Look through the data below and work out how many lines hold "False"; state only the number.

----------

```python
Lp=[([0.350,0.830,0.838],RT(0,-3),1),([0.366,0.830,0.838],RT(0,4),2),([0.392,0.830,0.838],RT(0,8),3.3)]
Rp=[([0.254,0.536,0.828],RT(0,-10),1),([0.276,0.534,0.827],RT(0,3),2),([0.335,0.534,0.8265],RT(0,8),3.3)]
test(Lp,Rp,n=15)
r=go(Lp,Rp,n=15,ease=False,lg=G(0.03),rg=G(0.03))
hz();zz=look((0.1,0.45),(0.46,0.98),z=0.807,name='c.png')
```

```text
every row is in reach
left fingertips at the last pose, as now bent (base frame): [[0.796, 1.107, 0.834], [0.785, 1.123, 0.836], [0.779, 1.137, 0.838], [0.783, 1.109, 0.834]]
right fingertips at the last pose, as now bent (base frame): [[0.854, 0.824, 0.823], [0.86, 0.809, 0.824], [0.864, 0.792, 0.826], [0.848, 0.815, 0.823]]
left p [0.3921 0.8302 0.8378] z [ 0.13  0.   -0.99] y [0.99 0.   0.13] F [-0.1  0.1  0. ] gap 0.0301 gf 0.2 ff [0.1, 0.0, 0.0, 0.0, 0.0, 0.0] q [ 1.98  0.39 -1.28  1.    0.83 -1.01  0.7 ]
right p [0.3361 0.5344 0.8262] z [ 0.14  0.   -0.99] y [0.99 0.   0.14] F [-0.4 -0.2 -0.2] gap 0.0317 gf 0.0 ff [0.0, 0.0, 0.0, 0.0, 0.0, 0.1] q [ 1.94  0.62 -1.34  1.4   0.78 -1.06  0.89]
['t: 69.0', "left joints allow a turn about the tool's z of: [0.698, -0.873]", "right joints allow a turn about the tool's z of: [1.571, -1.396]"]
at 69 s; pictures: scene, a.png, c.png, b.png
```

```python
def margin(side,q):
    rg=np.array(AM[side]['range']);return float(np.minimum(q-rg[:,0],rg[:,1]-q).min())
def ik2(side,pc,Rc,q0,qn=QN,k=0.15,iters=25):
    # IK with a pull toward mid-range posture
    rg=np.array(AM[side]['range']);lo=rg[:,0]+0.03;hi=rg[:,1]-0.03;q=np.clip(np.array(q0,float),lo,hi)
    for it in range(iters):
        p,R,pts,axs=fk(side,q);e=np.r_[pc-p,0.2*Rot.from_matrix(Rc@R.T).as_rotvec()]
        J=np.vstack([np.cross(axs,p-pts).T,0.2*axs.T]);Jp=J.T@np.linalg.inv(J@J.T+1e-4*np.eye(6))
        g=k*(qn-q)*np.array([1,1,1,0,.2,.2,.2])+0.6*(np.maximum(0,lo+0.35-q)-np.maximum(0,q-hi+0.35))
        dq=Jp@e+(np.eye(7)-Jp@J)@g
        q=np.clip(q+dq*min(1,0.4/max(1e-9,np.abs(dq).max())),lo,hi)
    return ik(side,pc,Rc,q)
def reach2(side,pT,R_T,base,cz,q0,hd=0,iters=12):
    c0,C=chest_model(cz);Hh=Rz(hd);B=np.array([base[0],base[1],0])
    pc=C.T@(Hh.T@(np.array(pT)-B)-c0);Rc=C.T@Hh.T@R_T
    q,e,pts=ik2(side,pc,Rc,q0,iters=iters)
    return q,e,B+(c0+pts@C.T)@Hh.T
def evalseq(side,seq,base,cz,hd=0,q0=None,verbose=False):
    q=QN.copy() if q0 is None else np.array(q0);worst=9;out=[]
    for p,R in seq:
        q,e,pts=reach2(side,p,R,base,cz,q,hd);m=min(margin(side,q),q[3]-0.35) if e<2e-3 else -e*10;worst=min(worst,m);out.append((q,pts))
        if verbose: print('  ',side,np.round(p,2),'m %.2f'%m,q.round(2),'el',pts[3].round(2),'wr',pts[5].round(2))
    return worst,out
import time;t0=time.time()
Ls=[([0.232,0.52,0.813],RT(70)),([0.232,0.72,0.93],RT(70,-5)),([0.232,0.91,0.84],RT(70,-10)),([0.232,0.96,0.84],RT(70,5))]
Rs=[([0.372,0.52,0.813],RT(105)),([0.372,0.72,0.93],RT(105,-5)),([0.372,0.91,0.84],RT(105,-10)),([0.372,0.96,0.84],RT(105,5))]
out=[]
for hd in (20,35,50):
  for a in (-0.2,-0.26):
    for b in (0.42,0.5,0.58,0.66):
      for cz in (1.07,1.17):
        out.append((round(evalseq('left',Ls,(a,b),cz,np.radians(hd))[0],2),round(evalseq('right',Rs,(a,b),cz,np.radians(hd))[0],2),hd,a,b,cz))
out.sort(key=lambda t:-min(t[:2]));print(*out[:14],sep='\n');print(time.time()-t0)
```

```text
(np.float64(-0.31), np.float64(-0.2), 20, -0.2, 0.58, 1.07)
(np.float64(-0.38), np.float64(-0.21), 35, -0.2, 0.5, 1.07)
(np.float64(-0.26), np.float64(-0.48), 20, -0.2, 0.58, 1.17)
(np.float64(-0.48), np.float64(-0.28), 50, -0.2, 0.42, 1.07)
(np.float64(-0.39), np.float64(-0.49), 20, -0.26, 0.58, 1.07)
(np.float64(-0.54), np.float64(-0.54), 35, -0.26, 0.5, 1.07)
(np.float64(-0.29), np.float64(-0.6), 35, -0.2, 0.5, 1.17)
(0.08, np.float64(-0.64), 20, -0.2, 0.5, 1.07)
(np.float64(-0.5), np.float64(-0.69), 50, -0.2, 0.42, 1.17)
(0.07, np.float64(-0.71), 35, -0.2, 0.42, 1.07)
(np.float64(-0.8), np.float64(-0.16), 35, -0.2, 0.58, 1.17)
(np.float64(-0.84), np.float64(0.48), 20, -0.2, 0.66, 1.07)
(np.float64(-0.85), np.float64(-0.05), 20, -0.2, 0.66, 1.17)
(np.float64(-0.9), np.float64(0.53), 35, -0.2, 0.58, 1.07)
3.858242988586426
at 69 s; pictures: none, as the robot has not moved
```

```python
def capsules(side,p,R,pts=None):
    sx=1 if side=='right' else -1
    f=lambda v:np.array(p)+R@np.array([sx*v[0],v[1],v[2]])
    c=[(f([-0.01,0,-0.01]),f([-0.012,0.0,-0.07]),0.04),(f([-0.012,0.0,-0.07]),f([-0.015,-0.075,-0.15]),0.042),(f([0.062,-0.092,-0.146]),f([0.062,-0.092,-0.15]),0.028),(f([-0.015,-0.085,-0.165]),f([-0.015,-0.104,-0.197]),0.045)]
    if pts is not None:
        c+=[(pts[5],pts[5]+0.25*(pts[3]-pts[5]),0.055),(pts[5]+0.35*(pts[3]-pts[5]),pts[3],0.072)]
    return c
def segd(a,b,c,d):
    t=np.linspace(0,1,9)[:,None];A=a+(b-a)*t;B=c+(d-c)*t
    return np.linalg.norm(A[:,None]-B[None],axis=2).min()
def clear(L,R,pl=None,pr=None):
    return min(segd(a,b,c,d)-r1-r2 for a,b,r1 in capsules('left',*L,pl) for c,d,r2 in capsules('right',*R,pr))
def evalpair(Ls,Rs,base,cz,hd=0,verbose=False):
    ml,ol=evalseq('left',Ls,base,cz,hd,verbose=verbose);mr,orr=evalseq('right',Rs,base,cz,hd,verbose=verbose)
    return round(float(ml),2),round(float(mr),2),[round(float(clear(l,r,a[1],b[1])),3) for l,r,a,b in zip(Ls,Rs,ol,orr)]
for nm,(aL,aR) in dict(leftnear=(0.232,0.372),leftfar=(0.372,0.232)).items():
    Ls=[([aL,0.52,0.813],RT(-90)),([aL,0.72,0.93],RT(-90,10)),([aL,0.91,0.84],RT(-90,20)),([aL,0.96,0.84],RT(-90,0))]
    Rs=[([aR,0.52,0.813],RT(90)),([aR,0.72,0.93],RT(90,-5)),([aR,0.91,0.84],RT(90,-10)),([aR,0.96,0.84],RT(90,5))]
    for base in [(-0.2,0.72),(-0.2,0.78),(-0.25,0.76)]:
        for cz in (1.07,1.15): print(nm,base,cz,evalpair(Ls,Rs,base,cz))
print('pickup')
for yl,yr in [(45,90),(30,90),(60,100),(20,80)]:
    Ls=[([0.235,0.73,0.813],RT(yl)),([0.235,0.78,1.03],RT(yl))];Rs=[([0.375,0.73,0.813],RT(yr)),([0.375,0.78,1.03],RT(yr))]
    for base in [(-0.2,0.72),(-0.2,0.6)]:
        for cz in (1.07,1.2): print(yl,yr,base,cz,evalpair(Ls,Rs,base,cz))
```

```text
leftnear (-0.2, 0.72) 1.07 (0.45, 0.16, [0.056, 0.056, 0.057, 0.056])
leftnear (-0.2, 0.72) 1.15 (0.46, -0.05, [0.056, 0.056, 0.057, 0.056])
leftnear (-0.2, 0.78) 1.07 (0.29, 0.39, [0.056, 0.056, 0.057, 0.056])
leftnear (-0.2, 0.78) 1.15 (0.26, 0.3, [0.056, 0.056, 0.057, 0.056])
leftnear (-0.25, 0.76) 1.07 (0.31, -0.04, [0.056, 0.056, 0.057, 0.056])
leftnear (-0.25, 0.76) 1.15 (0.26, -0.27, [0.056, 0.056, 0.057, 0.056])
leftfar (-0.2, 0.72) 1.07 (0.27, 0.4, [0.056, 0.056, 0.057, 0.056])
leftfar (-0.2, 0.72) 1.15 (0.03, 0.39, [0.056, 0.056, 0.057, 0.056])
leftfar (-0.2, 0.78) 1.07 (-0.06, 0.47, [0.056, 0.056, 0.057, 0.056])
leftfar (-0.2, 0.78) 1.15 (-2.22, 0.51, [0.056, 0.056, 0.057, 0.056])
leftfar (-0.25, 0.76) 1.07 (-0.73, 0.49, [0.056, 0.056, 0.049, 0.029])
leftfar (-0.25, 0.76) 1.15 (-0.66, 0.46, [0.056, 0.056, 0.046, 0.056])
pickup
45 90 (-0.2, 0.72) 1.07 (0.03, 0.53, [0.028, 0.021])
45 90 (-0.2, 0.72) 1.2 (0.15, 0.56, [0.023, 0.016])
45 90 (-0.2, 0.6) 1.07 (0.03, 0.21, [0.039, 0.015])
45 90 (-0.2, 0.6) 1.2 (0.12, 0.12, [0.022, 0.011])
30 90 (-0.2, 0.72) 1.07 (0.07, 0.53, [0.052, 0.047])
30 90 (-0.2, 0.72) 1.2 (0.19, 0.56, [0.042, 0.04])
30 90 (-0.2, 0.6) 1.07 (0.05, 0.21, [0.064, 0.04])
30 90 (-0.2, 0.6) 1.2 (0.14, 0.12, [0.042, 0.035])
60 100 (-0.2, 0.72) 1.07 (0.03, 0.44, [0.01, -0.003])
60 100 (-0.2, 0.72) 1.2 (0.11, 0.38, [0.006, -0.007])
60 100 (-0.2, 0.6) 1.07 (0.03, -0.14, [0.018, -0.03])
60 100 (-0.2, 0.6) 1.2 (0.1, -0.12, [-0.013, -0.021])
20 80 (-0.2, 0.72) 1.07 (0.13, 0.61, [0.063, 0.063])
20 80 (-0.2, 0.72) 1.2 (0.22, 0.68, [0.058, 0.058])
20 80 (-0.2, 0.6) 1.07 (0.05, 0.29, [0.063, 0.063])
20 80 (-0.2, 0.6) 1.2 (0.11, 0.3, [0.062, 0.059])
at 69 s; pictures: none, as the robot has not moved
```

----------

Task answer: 3